51 kg/m2 for ages 6 and 7, respectively After controlling for co

51 kg/m2 for ages 6 and 7, respectively. After controlling for country GNI, centre, age and measurement type, there was a statistically significant association between frequent and very frequent fast-food consumption and higher BMI with an apparent dose–response effect (+0.15 and +0.22 kg/m2 for Crizotinib supplier frequent and very frequent fast-food consumption, respectively; table 1). There was no statistically significant interaction between GNI and fast-food consumption in this age group (p=0.06). Table 1 Association between fast-food consumption and BMI (SE) of study participants after adjustment for

GNI When boys and girls were analysed separately, both sexes had a significant positive association between frequent and very frequent fast-food consumption (table 1). Adolescents Figure 3B shows the difference in BMI between adolescents with infrequent fast-food consumption and those with frequent and very frequent fast-food consumption in each centre. In male adolescents, the estimated mean BMIs for those reporting infrequent fast-food consumption were 19.74 and 20.02 kg/m2 for ages 13 and 14, respectively. After controlling for country GNI, centre, age and measurement type, lower BMIs were significantly associated with greater

fast-food consumption (table 1).
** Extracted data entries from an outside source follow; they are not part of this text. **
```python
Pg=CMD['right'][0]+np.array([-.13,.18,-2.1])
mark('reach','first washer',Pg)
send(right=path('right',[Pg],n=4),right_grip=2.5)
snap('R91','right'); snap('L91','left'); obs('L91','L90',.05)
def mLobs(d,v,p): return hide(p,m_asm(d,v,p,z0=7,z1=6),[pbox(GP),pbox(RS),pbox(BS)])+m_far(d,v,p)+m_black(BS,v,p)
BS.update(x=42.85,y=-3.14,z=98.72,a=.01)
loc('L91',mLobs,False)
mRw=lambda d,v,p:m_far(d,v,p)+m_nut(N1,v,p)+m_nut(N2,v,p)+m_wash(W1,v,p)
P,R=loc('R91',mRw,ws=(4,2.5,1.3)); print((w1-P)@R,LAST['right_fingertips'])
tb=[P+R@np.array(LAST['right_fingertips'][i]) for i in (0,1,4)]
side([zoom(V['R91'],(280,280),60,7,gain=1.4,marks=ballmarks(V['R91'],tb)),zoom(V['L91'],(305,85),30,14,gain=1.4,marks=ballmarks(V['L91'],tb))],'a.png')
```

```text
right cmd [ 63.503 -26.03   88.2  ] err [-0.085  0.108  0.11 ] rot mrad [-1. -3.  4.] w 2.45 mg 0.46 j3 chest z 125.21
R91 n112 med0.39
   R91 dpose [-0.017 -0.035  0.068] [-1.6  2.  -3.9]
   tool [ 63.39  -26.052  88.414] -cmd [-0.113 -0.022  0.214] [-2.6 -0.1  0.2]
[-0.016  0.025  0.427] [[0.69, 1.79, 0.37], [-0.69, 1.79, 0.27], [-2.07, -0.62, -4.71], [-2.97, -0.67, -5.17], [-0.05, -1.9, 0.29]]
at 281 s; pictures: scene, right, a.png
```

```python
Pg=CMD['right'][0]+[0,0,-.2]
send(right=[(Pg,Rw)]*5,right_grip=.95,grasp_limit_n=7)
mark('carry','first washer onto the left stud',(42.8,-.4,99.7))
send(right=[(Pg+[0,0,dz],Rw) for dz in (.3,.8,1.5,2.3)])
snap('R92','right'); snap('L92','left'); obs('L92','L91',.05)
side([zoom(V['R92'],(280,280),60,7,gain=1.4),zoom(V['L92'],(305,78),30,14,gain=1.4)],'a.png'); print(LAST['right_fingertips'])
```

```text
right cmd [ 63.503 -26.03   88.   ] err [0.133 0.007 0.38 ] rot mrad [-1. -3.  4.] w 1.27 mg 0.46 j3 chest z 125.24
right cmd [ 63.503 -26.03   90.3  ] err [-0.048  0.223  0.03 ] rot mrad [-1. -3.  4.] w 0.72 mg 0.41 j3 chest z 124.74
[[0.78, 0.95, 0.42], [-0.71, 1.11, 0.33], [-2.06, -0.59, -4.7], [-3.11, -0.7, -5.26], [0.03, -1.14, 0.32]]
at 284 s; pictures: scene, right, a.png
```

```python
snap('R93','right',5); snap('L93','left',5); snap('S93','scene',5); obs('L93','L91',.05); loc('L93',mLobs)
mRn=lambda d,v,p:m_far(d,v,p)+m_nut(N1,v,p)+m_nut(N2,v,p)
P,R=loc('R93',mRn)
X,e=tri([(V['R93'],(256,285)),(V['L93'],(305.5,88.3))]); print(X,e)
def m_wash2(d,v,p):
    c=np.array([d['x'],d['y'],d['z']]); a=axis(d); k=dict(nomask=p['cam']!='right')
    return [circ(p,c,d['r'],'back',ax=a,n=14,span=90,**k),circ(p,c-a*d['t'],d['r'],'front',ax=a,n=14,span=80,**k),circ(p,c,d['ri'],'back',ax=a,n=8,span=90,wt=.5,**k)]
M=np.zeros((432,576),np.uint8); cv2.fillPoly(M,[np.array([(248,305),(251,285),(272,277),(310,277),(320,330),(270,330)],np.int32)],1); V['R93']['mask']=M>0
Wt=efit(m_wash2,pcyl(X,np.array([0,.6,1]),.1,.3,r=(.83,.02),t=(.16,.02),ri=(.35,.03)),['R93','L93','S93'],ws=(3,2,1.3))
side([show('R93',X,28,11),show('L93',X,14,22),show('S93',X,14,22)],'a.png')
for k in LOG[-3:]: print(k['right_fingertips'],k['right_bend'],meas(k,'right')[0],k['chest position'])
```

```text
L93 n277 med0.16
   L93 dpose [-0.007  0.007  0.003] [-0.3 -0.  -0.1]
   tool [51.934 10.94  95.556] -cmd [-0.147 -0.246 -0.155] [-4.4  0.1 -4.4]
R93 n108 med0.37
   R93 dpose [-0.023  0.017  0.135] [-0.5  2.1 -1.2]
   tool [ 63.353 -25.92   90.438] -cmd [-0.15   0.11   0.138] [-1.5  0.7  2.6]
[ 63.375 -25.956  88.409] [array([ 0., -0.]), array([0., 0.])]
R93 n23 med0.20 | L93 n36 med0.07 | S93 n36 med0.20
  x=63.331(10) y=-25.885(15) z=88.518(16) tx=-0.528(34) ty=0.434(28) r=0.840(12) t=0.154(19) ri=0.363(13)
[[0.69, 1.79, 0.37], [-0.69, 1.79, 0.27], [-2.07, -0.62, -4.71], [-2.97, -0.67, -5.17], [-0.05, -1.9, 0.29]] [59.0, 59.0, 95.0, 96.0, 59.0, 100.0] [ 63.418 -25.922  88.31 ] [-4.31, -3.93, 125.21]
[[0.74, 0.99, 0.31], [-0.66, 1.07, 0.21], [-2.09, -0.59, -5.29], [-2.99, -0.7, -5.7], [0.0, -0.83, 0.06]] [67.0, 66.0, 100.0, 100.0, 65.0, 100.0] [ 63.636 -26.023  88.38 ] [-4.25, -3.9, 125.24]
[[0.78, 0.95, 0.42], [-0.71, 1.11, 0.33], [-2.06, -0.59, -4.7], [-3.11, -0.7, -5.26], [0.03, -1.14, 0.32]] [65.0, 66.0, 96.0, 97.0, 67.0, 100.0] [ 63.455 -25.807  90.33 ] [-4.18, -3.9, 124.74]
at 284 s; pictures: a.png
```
There was a statistically significant interaction between fast-food consumption and GNI. In low-GNI countries, the frequency of fast-food consumption had no association with BMI (+0.01 and −0.03 kg/m2 in the frequent and very frequent groups, respectively (p=0.89 and 0.56)). In high-GNI countries, lower BMIs were associated with greater fast-food consumption (−0.21 and −0.42 kg/m2 in the frequent

and very frequent groups, respectively (p<0.001 in both groups)). When analyses were restricted to the 20 384 male adolescents who had measured height and weight data, there was a tendency towards a lower BMI with higher fast-food consumption, but this was not statistically significant (−0.03 and −0.11 kg/m2 in the frequent and very frequent groups, respectively (p=0.24)). In female adolescents, the estimated mean BMIs for those reporting infrequent fast-food consumption were 19.56 and 19.98 kg/m2 for ages 13 and AV-951 14, respectively. Lower BMIs were associated with greater fast-food consumption and this was statistically significant. There was a statistically significant interaction between fast-food consumption and GNI. Both low-GNI and high-GNI countries had an association between increasing fast-food consumption and BMI (low-GNI countries −0.10 and −0.11 kg/m2 in the frequent and very frequent groups, respectively (p=0.03 and 0.01), and high-GNI countries −0.24 and −0.22 kg/m2 in the frequent and very frequent groups, respectively (p<0.0001 in both cases)). When analyses were restricted to the 24 127 female adolescents who had measured height and weight data, those who ate fast-food frequently or very frequently had lower BMIs and this was statistically significant (table 1).